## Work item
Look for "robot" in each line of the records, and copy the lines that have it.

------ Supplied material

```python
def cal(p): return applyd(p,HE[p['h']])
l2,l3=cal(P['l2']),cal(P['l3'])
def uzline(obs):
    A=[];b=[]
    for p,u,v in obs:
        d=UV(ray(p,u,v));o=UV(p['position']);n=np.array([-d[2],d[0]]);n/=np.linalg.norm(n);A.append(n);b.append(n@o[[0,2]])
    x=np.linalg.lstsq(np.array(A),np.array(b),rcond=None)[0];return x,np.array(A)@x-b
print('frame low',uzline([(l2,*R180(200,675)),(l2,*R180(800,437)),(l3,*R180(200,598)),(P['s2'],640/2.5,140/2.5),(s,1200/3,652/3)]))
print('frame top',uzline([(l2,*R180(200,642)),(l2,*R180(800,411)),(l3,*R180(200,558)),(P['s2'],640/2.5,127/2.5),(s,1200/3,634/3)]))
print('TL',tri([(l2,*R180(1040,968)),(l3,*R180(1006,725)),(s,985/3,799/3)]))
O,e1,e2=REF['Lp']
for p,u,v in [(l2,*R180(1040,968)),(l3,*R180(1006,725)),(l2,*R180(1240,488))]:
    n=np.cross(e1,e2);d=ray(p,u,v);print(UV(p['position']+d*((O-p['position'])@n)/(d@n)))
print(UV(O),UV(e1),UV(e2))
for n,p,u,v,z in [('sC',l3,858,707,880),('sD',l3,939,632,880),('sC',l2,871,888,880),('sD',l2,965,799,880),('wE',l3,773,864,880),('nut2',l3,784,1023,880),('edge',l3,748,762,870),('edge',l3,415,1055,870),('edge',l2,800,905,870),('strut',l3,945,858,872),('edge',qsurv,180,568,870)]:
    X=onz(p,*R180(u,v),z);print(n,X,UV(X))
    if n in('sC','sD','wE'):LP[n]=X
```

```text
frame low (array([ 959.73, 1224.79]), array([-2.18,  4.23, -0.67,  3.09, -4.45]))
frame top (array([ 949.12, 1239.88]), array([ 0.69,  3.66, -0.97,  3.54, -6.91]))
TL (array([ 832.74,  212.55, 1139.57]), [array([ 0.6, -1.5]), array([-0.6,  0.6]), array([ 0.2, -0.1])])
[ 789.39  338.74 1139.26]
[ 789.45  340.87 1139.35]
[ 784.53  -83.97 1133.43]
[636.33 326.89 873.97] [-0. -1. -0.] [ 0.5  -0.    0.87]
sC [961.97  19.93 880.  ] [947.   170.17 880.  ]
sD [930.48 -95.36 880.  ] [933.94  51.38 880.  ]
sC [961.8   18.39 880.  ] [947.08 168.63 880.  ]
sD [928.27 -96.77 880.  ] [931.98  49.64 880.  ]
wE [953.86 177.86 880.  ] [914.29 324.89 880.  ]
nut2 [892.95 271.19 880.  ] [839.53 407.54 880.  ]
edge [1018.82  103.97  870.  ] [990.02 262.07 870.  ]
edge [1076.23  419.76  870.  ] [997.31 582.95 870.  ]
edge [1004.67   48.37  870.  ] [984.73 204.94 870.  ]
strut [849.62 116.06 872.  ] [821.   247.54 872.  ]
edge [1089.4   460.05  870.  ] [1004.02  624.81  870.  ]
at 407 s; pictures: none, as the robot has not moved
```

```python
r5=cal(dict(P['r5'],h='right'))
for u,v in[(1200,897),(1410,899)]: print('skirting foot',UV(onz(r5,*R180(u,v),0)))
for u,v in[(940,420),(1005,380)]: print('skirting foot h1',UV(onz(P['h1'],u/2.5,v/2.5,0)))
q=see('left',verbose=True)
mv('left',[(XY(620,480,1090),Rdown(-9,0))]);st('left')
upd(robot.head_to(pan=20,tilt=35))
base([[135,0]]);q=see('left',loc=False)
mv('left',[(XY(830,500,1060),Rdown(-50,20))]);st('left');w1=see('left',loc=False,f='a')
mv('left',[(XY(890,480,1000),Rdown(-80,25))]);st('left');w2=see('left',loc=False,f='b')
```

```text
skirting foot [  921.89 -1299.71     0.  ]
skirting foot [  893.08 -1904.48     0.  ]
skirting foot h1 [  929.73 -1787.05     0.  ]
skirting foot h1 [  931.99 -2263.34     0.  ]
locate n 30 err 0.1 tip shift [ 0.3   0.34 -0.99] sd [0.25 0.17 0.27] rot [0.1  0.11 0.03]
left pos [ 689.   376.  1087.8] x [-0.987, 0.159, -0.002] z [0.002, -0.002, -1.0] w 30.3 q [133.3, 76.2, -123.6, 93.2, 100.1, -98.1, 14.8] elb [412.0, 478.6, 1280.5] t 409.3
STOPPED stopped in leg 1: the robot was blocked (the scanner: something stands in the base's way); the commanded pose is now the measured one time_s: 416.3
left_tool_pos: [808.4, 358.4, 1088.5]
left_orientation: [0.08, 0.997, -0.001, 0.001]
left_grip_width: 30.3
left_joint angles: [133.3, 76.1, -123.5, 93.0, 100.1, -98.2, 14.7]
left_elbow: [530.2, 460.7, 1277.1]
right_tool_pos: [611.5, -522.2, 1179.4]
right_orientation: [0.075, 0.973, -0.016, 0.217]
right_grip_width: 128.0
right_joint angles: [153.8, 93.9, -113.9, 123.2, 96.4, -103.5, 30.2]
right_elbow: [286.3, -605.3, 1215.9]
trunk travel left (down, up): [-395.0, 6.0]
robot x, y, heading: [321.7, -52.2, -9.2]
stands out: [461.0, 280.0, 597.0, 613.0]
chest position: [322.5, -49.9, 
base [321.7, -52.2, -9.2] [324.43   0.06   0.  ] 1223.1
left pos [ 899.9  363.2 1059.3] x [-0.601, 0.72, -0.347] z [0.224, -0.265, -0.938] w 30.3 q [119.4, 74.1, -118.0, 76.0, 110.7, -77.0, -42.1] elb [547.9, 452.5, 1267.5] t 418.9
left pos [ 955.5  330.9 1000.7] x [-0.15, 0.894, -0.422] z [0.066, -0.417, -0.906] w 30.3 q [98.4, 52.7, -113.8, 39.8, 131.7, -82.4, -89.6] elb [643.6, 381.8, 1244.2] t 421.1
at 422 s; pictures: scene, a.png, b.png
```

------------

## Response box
at 407 s; pictures: none, as the robot has not moved
upd(robot.head_to(pan=20,tilt=35))
STOPPED stopped in leg 1: the robot was blocked (the scanner: something stands in the base's way); the commanded pose is now the measured one time_s: 416.3
robot x, y, heading: [321.7, -52.2, -9.2]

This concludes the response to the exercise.